Statistics released by Stephen Byers, Labour MP for Wallsend, show that in some subject areas, more than one lecturer in five is over 55. The worst-hit subject is chemistry, with 27 per cent aged 55 and over, followed by metallurgy, with 24 per cent, and physics, with 23 per cent. In chemical engineering, mechanical engineering and architecture more than 20 per cent of lecturers are over 55.
The problem will be exacerbated by recent difficulties in recruiting scientists as undergraduates. While the proportion of school leavers going to university has risen from one in five to almost one in three in the past 10 years, the number studying science has fallen.
The figures, obtained from the House of Commons library, show that Oxford has the oldest staff of any university, with 26 per cent over 55. Aston, which specialises in science and engineering, has 25 per cent, and Cambridge and Reading each have 21 per cent.
Mr Byers said that in key subjects such as chemistry, more than a quarter of lecturers would retire in the next six years and action must be taken to prevent acute shortages.

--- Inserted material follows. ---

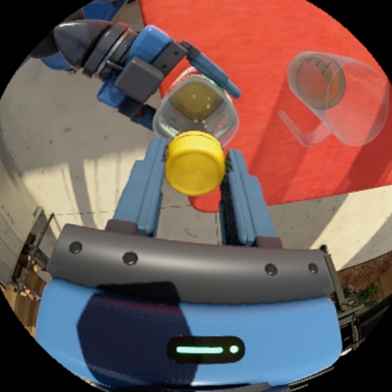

The idea of paying science staff more than their colleagues had been rejected, he said.
'With the average retirement age in the universities at 61 it is clear that there is a demographic time bomb ticking at the heart of the higher education system,' he said.
Some universities are trying to overcome the problem. The University of Manchester Institute of Science and Technology (Umist) is one of just seven universities where more than one lecturer in five is under 35. Mr Byers said that Umist's success might be attributed to the fact that its work was attractive to younger academics.
'Umist does quite interesting and exciting work which is breaking new ground, and it is probably scooping up all the younger people,' he said.
David Triesman, general secretary of the Association of University Teachers, said that within five years, half of all university staff would be over 50. Already, the figure was one in three.
'The rise in the retirement bulge is inexorable. The only rational solution is a massive drive towards new appointments, which we also need to cope with the dramatic increase in student numbers and heavy staff workloads.'
A spokesman for the Department for Education said that recruitment was the concern of the universities, not of the Government. However, recent initiatives should help to ease the situation.
'The national curriculum has made it a requirement for all children to study science. That will work through eventually. Also, we have launched an engineering bursary scheme to encourage A-level graduates to go into engineering. Ministers have said that we need to see more people going into these areas, and we have altered the university fees structure to reflect that,' he said.